Information d’ici et d’ailleurs, demande le peuple 

Si les deux Fonds manient l’aide financière selon leur propre modèle, ces organisations répondent à une demande croissante de demandes. Pour la FQJI, il s’agit d’un levier pour combler les moyens des médias québécois à accroître un flux d’information internationale en demande, dans une société embrassant la mondialisation. « Je n’ai jamais senti de désintérêt pour l’information internationale chez les patrons de la presse québécoise. Notre fonds vient les aider à soutenir leurs moyens limités face aux revenus bouffés par le web. D’ailleurs, les reportages internationaux supportés par le fonds sont souvent mis en lumière en première page », évoque Guillaume Lavallée. 

Quel sera le défi pour les prochaines années ? Être en mesure d’honorer plus de dossiers et de trouver plus de donateurs. « À chaque appel, nous recevions de sept à huit projets, mais aujourd’hui, il y en a plus de vingt ! Cela prouve que les journalistes veulent partir… »

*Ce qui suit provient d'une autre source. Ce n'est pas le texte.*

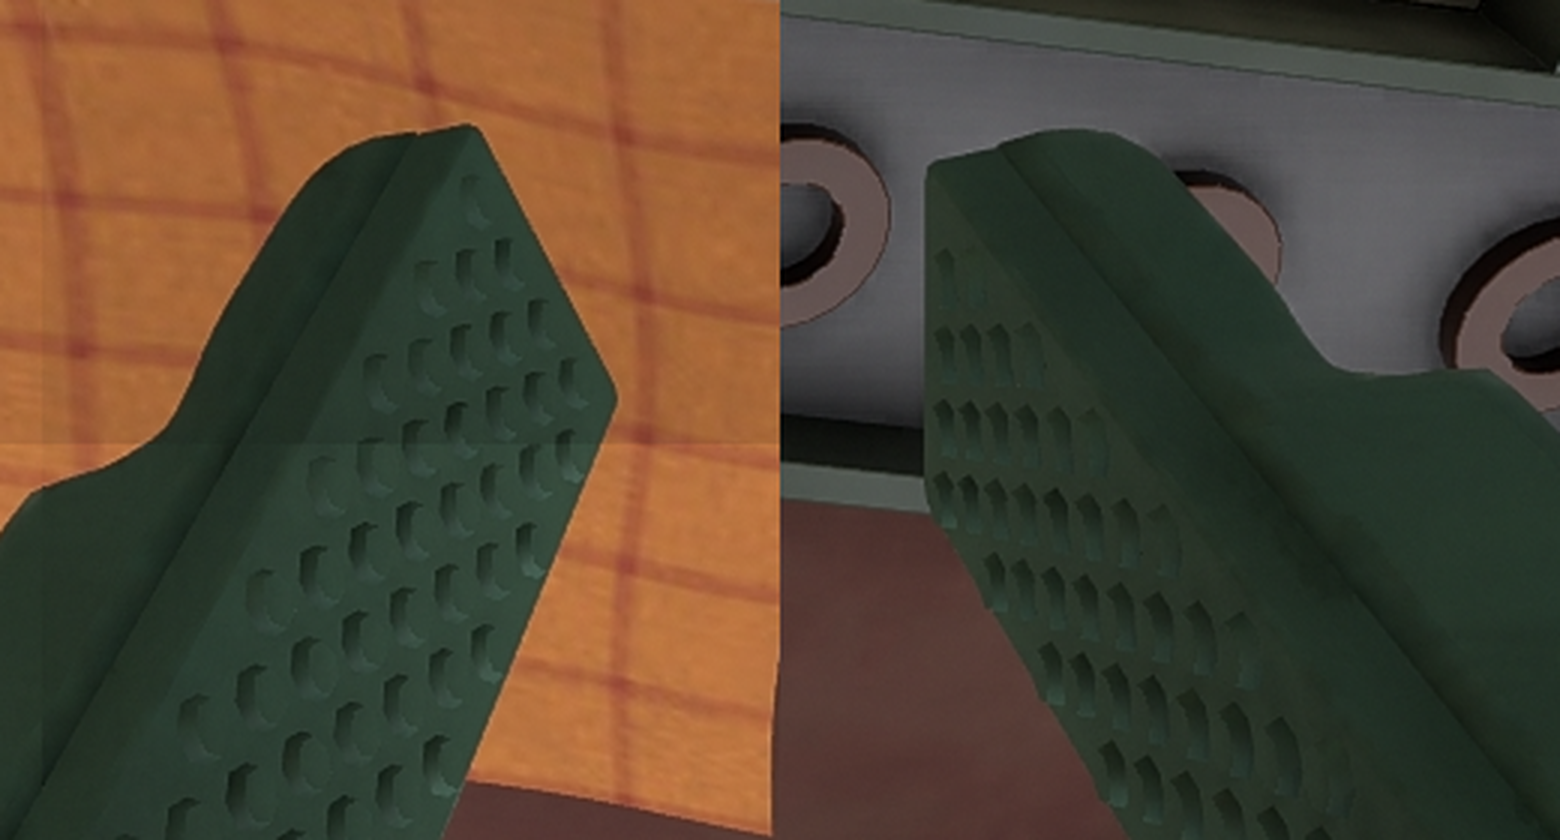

Sur la question de l’avenir de la presse libre en France, Charlotte Clavreul l’envisage avec espoir. Une ombre au tableau : le pays ne compte aucune entité philanthropique concernant la défense de la presse, la « seconde jambe » du FPL. Une réelle question de démocratie reste en plan. Mais la société française démontre sa volonté de changer la donne en matière de financement de l’information. « Presque tous les donateurs sont des particuliers », se réjouit-elle. Dans la mire future de son équipe, il demeure une visée ultime à atteindre : élargir les zones géographiques par l’octroi de plus de subventions et encourager, par tous les moyens financiers, la professionnalisation de la presse. « Certains journalistes ont quitté leur média et créent le leur, par eux-mêmes, un sacerdoce au service des citoyens », appuie la directrice exécutive. La France compte entre 150 et 200 médias indépendants.